C’est à partir de la crise de 1929 que le grand Capital allemand désigna Hitler comme son futur « homme fort », alors que le parlement allemand présidé par le junker prussien ultraconservateur Hindenburg était systématiquement paralysé et devenu incapable de légiférer, faute de majorité parlementaire stable.
Si la démagogie national-socialiste de Hitler parvînt à séduire une fraction des travailleurs et des chômeurs, les travailleurs n’en restèrent pas moins toujours fortement sous-représentés dans l’électorat nazi en proportion de leur poids démographique : les travailleurs ne représentaient en effet que 30 % de son électorat, contre un poids démographique de 45 %. Le Parti nazi recrutait ainsi essentiellement son électorat au sein des classes bourgeoises et petite-bourgeoises.
Aux élections législatives de novembre 1932, le KPD d’Ernst Thälmann récolta près de 17 % des suffrages et remporta une centaine de sièges au Reichstag. Surtout, il consolida sa position de troisième formation politique majeure du pays, avec une dynamique positive, à l’inverse de celle des partis nazi (NSDAP) et social-démocrate (SPD) qui reculèrent : le Parti nazi perdit en effet 34 sièges et 2 millions d’électeurs. Le NSDAP, comme le soulignait alors Goebbels dans son journal, en sortait ruiné et moralement miné.
Les capitalistes allemands voyaient alors la terrifiante perspective tracée par le magnat de presse américain William Randolph Hearst qui s’inquiétait à la fin de l’année 1932 de voir se réaliser la perspective d’une union du KPD avec les « éléments vraiment socialistes à l’intérieur du SPD » :
«Ils formeront ainsi une force irrésistible.
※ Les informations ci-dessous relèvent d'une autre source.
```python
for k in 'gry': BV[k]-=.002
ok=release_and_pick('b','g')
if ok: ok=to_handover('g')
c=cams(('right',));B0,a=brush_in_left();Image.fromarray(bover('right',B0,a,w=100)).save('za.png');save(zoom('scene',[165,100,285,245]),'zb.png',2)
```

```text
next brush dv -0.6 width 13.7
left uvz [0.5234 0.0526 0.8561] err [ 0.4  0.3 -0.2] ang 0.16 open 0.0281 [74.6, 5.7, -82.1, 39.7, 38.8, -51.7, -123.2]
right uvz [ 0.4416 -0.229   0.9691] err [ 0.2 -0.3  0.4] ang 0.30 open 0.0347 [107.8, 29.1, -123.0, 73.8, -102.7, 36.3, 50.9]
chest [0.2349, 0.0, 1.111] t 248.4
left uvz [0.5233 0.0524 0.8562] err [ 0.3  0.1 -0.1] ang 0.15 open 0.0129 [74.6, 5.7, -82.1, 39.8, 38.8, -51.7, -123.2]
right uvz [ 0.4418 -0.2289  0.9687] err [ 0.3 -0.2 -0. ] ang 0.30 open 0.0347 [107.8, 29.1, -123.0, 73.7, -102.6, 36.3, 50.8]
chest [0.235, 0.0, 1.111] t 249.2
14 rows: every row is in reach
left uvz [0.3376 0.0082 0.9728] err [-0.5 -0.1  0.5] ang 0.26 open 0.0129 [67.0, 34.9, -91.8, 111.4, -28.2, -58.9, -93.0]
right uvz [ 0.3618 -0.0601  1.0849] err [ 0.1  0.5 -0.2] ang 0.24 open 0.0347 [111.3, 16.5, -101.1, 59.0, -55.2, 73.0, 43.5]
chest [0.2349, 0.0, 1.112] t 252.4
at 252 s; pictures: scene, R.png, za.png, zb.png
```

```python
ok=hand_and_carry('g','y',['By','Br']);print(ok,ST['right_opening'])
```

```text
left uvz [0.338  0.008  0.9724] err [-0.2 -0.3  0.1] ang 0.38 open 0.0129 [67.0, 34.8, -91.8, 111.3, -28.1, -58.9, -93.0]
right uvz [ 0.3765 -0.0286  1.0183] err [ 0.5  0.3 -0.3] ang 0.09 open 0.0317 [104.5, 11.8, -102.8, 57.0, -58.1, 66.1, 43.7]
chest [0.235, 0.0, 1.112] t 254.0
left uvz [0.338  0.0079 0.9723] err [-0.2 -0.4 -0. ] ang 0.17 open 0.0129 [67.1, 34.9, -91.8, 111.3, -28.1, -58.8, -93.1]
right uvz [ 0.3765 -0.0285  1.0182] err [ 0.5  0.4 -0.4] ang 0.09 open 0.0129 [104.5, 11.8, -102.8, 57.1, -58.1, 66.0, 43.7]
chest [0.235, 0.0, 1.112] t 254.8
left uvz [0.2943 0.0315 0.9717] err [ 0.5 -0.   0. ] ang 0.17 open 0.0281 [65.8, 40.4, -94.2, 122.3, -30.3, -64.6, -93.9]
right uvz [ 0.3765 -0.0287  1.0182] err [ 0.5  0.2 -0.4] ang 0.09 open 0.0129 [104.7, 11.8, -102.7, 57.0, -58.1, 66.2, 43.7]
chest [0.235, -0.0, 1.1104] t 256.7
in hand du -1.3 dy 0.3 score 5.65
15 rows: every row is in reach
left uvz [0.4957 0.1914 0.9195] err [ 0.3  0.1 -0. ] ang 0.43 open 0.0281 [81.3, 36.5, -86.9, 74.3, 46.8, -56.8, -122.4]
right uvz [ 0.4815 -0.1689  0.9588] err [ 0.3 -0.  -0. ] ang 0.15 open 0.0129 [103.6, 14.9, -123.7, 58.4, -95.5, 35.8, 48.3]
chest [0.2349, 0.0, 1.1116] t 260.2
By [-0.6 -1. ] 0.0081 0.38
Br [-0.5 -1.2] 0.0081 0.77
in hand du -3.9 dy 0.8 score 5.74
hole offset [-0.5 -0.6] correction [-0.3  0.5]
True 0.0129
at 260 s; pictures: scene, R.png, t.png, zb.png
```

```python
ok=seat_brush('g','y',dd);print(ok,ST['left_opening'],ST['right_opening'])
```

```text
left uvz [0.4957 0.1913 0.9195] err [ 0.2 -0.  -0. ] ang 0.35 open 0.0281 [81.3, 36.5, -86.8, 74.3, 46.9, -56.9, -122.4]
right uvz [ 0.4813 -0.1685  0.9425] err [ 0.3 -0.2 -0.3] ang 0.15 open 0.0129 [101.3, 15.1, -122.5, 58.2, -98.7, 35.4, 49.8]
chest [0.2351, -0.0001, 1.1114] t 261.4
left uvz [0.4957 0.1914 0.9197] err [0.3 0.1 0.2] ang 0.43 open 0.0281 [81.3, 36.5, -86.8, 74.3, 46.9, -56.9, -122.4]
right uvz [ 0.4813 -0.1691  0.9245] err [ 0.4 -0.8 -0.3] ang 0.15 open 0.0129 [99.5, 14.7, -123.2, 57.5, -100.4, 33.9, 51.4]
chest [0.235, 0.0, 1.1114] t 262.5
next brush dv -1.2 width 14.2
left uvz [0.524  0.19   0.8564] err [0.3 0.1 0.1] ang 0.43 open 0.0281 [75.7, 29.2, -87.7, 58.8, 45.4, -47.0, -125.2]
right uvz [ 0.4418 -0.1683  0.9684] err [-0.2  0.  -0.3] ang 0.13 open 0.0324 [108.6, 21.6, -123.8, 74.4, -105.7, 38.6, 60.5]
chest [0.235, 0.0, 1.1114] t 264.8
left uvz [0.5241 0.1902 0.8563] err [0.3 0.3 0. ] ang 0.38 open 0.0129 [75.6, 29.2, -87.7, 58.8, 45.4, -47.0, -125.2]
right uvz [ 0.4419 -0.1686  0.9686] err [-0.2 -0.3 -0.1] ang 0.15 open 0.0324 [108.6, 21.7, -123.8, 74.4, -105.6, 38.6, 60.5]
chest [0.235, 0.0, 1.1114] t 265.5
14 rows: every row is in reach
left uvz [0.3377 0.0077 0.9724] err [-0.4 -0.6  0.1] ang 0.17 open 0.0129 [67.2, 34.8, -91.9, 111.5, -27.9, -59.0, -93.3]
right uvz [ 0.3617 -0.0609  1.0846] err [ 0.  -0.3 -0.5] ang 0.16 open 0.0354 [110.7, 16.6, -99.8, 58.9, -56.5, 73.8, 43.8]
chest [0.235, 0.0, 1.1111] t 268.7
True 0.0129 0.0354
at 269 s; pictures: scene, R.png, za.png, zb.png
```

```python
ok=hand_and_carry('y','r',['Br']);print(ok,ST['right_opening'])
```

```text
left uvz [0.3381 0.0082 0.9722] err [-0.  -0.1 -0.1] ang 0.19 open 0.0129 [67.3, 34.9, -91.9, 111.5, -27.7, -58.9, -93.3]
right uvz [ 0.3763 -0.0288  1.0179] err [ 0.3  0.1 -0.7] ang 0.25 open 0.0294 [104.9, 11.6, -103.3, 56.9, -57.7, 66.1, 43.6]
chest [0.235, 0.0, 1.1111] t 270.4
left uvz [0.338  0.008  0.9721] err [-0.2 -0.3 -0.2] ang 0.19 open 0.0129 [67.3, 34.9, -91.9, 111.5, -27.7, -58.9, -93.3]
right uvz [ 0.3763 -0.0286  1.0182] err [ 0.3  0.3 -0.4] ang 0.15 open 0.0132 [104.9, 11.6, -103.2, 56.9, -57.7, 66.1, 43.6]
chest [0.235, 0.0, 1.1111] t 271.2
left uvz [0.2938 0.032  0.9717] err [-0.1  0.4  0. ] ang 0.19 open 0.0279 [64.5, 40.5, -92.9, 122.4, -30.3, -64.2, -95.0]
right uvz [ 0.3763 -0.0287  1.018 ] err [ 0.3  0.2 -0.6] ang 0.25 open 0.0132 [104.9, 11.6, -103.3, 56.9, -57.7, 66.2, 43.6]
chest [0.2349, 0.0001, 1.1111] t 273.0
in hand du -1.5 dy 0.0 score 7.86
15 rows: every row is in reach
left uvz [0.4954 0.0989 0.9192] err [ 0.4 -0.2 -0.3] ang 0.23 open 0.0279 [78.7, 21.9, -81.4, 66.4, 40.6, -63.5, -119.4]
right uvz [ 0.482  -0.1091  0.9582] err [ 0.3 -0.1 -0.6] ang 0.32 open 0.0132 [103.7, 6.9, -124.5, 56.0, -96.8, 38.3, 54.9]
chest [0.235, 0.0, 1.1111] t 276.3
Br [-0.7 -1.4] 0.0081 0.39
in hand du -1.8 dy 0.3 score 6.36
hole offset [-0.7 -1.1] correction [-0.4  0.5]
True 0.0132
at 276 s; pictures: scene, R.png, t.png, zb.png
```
Ils renverseront le capitalisme en Allemagne. » Des diplomates américains en poste en Allemagne craignaient également que de nombreux nazis désillusionnés ne rejoignent le parti communiste et qu’ainsi « la faillite des nazis engendre le succès des communistes ».
Pour le grand Capital allemand, il était devenu urgent de supprimer les libertés et le parlement bourgeois, ainsi que de réprimer le puissant mouvement communiste marxiste-léniniste. Pour couper court à cette menace, Hindenburg nomma Adolf Hitler chancelier le 30 janvier 1933. La terreur s’abattit presque immédiatement sur le KPD, mensongèrement accusé d’avoir incendié le Reichstag. Au début du printemps 1933, les nazis avaient déjà jeté en prison, tué et torturé plusieurs dizaines de milliers de communistes allemands. De mars à novembre 1933, plus de 2 000 militants communistes furent assassinés et au moins 60 000 furent incarcérés. Hitler semblait alors avoir tenu la promesse faite aux capitalistes allemand, « d’éradiquer le marxisme de la vie politique allemande ». En juin 1933, Hitler décida également de l’interdiction du SPD après que ses parlementaires aient refusé de voter en faveur de la « loi d’habilitation » qui lui donnait carte blanche pour légiférer par décret. Quoiqu’il en soit, avec l’instauration du fascisme, la bourse de Berlin reprit des couleurs et s’envola littéralement de janvier à mars 1933. « La hausse des valeurs boursières entre la mi-janvier et la mi-mars 1933 fut considérable, et les grandes entreprises ayant des liens étroits avec le NSDAP captèrent la plupart des gains, quelque 358 millions de RM, soit 93 % du total de 383 millions ». Voilà posé l’essentiel du cadre historique qui conduisit à l’instauration du fascisme en Allemagne. Comme le souligne Jacques Pauwels avec une grande perspicacité, la plupart des grands capitalistes allemands eurent l’intelligence de ne jamais adhérer au NSDAP et « auront tout le loisir, à l’issue de douze années d’une dictature nazie dont ils avaient pourtant été les parrains, de se dissocier du nazisme et des nazis, de rejeter tous les crimes sur le dos d’Hitler et de plaider pieusement « non coupable ». »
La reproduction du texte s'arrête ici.